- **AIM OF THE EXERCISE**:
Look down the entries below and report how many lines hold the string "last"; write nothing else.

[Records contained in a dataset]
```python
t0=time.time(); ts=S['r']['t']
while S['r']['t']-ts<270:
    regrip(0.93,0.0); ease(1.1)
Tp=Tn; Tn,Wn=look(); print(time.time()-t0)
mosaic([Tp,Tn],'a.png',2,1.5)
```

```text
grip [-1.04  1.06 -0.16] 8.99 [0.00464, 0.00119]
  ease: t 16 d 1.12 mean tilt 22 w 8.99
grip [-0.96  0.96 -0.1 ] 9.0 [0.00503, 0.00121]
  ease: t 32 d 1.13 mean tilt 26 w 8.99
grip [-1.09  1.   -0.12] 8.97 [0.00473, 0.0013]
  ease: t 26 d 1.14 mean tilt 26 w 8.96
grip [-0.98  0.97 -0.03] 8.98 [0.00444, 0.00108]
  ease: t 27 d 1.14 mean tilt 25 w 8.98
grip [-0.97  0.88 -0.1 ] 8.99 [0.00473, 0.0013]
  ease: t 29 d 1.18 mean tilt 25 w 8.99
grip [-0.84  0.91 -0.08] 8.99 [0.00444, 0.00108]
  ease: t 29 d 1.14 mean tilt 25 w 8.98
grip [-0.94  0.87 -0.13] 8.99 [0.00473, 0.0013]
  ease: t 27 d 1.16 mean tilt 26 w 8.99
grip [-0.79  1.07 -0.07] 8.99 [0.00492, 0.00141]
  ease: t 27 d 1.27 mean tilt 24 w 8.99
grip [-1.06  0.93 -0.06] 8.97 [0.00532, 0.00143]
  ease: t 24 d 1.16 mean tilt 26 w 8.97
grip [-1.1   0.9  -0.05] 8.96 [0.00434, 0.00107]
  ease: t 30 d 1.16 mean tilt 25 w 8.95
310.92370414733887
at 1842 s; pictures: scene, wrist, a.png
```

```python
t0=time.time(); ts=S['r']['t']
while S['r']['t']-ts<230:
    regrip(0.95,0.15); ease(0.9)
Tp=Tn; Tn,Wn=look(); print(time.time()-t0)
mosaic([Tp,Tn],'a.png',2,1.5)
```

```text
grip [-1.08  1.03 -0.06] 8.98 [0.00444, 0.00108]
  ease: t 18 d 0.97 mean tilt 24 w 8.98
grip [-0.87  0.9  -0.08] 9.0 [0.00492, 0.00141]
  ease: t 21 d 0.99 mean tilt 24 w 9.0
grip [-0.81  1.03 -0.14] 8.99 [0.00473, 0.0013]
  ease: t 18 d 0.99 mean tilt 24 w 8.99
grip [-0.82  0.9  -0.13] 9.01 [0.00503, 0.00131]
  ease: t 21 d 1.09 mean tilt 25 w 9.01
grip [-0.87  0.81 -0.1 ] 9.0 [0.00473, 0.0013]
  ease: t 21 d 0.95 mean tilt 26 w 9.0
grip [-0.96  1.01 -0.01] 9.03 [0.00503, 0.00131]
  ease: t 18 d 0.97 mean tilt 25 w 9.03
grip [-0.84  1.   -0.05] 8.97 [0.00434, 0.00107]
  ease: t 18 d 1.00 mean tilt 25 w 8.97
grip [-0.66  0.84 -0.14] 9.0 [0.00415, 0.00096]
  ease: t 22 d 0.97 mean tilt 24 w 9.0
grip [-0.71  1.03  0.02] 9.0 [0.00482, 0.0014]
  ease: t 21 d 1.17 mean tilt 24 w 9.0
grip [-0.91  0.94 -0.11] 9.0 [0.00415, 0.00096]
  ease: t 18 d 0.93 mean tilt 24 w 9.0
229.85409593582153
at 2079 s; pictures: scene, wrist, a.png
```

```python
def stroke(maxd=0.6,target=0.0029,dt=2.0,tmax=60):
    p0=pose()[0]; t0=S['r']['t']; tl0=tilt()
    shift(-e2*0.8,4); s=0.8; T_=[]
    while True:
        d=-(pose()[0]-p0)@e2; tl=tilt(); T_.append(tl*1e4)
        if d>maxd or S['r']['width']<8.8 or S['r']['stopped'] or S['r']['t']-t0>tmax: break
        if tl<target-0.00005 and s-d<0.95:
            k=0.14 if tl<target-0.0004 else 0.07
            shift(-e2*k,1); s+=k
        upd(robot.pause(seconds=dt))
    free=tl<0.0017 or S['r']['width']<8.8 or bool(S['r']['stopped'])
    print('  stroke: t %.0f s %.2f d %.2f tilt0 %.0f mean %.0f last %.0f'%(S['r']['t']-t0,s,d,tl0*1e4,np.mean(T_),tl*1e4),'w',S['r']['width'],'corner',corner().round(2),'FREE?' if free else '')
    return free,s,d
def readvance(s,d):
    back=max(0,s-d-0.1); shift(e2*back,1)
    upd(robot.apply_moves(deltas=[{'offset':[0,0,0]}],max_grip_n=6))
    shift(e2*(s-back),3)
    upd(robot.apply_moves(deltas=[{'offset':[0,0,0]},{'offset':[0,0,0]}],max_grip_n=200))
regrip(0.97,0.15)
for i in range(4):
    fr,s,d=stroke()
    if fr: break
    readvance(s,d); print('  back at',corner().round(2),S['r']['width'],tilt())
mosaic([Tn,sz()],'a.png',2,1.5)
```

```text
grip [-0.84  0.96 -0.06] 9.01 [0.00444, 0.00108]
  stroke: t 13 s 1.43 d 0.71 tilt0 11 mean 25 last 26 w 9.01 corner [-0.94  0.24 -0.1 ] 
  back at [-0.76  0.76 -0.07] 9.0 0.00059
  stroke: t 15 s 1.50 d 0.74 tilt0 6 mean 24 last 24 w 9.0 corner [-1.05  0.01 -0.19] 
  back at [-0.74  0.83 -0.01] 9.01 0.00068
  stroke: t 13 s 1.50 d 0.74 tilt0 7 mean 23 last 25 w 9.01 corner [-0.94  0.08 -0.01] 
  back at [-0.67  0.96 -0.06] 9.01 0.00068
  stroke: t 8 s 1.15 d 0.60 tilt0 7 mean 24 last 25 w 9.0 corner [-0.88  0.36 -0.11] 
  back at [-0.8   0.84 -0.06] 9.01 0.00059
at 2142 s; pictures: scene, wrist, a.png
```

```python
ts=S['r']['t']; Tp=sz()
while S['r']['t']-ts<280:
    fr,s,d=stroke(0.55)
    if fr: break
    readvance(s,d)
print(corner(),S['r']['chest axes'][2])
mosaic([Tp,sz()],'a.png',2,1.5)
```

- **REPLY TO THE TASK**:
5